One of the most interesting comments was a brief aside toward the end of the lecture when Kellner noted that modernity was characterized by the big businesses and infrastructure of the industrial age which have masculine overtones, and that postmodernity (if that’s what we’re still in) is characterized by smaller and more personal infrastructure of the information age which is more feminized (big frames vs. sleek laptops). Postmodernity as feminine.

After Kellner’s lecture I checked back in on a blog I keep track of and in Sept the writer had referenced a lecturer at the Industrial Designers Society of America who said the future of computing needs will be facilitated by more intuitive and human interfaces.  The same lecturer was also encouraging designers to become more “sensually sensitive” and to reconcile the design of digital interfaces with basic human cognition and intuition. Intuition, sensual, sensitive, reconciliation… is it possible the future of cyberspace is female gendered?

 

I’ve been censored!!!

Monday, September 11th, 2006

I sent the address of this blog out to some of my friends and family, including a journalist working in Guangzhou, China.  This is his response:

What on Earth did you put on your blog?  Declarations of love for the Dalai
Lama?  Your views on Taiwan independence?  The communists have blocked it!!!

Wow.  First-hand experience with the Chinese censors.
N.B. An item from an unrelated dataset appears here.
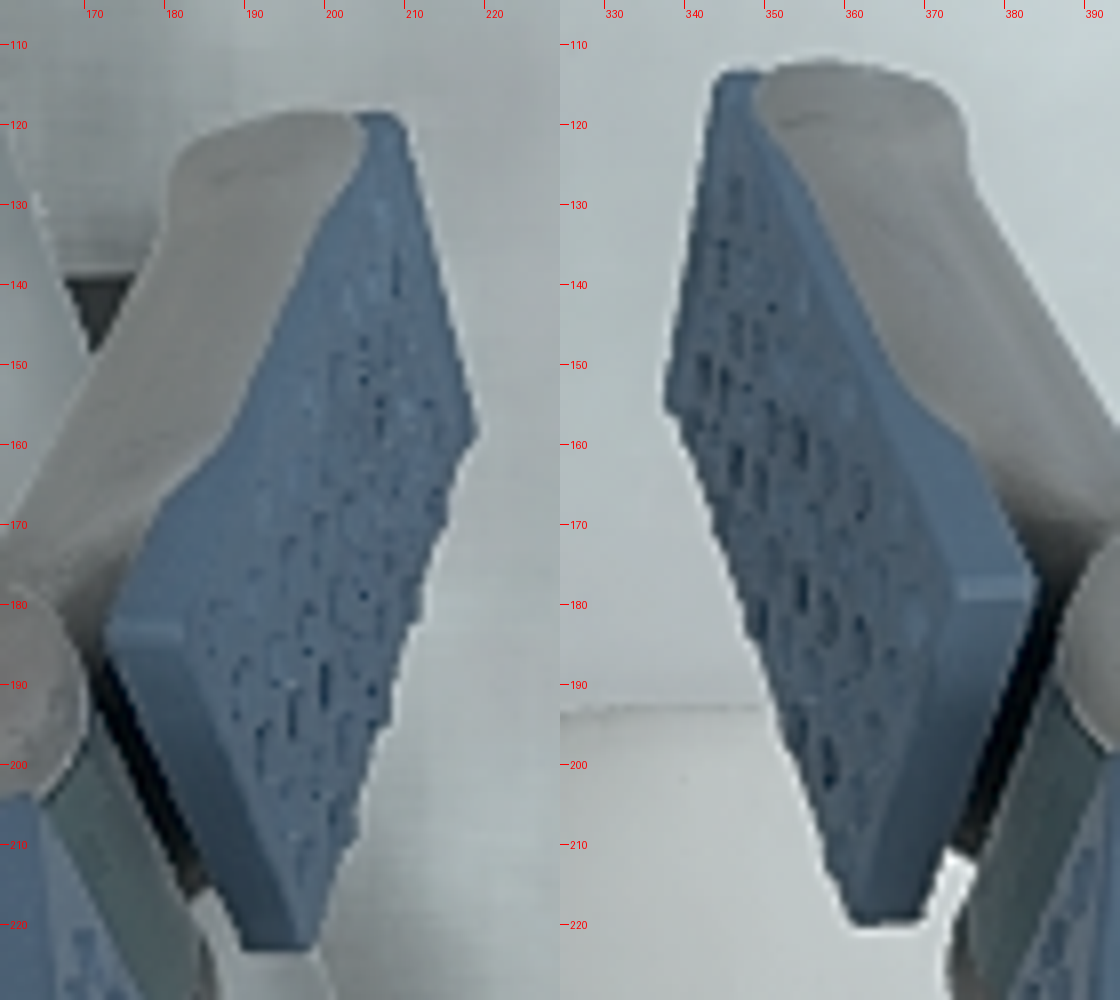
The journalist says they often block anything with a blog address or name, so given my current fascination with blogs I guess I won’t be making it into his bookmarks any time soon.

I’m beginning to feel like a real Concordia student, contending with issues of censorship and all…  speaking of which….check out the below links to learn more about Concordia’s most recent incident in the world of risk assessment committees, race relations, and alleged censorship.  The timeliness of the story may have influenced the pickup it received from the Guardian. “North of 9/11” will be read tomorrow at the uni co-op bookstore.

http://thelink.concordia.ca/view.php?aid=38622 

http://books.guardian.co.uk/news/articles/0,,1867994,00.html 

Back to the Chinese censors….the Dali Lama was in Vancouver, B.C. this past Saturday.  Two friends from Victoria went over to see him and were duly inspired.  Apparently there were sound issues that made him a little difficult to hear, and during one of the lulls, 20,000 people in GM Place broke into a spontaneous round of “O’ Canada.” 

Who says Canadians aren’t patriotic?

Patriotism. 9/11. Censorship. Co-op bookstore.  Race relations.  My blog’s never going to make it big in China.  Sigh.